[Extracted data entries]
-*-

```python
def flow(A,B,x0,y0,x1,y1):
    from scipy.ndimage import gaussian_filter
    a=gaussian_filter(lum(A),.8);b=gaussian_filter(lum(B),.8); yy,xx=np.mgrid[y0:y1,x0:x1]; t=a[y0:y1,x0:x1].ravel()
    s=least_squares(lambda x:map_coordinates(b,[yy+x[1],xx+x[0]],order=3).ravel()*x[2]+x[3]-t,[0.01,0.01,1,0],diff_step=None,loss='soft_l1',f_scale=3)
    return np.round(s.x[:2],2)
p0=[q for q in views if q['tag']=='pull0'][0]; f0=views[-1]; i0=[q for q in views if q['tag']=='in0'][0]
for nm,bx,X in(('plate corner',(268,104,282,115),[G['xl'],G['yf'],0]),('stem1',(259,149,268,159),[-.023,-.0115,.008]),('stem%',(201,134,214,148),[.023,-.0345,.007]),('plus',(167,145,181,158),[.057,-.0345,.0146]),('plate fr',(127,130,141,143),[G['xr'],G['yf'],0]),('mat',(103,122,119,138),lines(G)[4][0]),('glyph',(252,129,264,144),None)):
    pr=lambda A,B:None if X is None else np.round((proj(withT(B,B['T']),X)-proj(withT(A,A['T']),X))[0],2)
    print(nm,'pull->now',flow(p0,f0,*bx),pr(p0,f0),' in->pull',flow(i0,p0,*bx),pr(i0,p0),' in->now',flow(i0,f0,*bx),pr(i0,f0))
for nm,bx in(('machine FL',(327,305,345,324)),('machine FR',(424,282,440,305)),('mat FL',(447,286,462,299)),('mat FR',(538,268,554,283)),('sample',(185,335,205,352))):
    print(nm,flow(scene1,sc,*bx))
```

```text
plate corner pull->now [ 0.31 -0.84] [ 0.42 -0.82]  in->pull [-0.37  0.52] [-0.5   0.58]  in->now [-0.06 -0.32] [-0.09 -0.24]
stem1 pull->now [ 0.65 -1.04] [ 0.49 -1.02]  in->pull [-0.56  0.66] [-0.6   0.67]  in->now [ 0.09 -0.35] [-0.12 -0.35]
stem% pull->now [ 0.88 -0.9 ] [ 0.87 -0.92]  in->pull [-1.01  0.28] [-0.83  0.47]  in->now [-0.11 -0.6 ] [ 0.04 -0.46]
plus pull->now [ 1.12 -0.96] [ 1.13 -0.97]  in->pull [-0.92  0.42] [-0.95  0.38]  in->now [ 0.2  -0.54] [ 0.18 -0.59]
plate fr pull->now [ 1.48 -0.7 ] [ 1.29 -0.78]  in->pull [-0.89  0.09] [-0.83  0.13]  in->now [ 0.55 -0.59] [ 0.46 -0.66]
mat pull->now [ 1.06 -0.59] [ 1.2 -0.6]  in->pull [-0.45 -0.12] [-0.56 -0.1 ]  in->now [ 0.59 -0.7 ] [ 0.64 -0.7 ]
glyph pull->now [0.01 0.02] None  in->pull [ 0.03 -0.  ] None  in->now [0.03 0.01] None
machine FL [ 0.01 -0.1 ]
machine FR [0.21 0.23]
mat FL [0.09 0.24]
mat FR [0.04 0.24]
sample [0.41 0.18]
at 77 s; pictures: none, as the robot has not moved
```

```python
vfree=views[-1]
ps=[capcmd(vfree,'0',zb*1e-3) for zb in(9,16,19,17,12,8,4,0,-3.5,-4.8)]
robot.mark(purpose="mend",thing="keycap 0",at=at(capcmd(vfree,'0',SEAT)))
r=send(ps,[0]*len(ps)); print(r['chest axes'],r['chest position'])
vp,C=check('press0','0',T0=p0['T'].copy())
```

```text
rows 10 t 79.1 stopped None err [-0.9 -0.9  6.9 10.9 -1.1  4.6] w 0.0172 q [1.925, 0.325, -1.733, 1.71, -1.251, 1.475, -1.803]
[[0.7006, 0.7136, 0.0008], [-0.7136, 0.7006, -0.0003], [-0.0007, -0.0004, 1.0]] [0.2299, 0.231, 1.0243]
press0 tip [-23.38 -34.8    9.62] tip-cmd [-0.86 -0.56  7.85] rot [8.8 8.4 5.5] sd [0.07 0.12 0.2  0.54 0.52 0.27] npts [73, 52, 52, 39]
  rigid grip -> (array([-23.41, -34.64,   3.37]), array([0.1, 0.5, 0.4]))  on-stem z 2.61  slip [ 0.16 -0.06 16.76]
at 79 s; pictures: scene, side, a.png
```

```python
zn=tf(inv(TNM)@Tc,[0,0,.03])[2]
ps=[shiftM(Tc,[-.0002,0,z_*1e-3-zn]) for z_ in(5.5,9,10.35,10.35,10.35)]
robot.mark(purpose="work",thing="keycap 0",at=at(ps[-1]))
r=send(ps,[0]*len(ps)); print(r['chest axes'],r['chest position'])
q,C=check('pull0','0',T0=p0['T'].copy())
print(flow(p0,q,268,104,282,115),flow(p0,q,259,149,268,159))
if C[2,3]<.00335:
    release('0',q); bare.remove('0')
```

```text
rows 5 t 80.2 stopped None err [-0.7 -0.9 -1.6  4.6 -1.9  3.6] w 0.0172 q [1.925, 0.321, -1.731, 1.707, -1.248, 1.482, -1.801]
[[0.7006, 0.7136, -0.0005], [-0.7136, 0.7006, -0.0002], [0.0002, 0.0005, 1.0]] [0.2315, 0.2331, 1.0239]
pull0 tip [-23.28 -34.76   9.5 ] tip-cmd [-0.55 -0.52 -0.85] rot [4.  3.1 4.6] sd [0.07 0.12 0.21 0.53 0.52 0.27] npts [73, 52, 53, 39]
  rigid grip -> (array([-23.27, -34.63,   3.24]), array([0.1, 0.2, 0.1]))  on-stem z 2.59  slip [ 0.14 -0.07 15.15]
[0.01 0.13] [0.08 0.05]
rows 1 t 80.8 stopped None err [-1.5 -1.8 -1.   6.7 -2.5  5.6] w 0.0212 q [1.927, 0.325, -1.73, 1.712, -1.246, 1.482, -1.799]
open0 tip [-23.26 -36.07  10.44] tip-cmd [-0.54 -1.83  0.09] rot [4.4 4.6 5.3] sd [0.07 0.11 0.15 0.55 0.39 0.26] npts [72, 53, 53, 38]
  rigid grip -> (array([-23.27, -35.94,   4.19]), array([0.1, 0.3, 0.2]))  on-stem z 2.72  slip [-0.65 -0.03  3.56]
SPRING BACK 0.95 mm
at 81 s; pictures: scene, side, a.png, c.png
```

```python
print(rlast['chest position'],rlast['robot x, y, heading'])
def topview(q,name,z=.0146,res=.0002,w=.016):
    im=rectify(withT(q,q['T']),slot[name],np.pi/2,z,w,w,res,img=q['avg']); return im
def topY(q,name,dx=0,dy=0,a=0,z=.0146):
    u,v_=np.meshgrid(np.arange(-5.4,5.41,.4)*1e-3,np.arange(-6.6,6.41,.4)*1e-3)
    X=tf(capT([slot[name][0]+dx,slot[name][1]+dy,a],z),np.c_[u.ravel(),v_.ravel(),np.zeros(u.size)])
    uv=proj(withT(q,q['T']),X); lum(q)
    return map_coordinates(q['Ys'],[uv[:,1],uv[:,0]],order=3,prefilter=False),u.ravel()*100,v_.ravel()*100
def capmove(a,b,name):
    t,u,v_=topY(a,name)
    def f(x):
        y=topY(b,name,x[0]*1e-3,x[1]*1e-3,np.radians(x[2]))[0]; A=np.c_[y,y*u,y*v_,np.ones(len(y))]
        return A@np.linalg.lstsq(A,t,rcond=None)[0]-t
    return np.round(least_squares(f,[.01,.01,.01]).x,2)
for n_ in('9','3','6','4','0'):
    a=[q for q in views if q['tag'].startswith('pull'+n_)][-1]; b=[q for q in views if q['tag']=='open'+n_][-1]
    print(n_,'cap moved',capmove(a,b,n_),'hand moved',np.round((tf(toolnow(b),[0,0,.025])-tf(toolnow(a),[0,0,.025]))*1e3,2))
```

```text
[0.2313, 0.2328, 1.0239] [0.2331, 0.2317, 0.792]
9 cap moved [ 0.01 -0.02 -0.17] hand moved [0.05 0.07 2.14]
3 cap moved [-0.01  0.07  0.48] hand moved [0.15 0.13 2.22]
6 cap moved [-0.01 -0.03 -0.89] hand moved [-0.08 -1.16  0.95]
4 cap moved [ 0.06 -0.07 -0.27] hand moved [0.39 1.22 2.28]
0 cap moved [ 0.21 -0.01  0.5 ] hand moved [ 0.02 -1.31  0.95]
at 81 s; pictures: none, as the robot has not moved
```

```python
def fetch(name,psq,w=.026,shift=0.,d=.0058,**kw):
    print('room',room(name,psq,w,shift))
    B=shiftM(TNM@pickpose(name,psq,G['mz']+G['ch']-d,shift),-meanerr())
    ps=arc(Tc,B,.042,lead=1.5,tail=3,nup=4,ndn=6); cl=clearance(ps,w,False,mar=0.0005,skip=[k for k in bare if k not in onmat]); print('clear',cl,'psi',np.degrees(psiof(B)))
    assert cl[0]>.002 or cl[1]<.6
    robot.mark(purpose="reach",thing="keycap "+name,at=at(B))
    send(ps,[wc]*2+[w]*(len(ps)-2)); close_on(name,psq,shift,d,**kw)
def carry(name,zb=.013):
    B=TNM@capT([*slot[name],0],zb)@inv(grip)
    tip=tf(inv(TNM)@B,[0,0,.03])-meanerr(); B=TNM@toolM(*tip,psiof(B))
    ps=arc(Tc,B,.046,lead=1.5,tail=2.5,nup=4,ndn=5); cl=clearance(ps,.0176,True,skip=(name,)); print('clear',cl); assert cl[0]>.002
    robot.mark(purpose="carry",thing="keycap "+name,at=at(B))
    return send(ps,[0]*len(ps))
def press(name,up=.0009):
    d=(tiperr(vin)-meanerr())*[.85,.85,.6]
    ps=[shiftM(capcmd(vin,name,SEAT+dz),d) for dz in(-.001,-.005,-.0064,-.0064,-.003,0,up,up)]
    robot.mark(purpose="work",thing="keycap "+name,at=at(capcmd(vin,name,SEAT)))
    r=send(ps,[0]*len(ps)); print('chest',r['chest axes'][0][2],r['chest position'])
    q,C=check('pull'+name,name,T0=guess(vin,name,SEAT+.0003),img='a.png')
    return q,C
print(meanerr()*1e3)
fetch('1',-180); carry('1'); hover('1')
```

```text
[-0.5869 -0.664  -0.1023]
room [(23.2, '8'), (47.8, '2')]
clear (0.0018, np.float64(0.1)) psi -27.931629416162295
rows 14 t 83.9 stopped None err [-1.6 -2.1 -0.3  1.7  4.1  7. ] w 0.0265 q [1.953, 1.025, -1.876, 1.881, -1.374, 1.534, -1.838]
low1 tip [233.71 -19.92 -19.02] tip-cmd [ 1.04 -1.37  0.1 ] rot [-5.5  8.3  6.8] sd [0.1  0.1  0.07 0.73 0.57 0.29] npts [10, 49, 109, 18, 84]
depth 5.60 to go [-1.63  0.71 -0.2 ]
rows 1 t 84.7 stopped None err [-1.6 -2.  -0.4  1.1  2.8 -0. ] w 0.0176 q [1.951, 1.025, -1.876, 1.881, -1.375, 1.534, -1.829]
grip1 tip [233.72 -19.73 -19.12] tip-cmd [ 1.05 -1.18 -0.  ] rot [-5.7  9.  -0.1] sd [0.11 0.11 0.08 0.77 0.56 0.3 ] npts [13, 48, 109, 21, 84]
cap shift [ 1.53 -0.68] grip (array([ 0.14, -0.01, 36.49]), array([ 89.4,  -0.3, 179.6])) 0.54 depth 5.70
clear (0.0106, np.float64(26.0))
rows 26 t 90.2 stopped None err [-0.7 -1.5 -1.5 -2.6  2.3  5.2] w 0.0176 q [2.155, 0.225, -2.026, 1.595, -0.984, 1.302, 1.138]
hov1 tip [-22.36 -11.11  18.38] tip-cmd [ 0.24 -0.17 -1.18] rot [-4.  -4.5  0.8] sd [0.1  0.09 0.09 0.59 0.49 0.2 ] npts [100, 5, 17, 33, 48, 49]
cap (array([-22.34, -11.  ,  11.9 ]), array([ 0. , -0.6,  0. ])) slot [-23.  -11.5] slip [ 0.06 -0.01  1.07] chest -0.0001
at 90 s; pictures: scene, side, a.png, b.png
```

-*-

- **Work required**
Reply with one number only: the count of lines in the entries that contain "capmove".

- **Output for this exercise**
2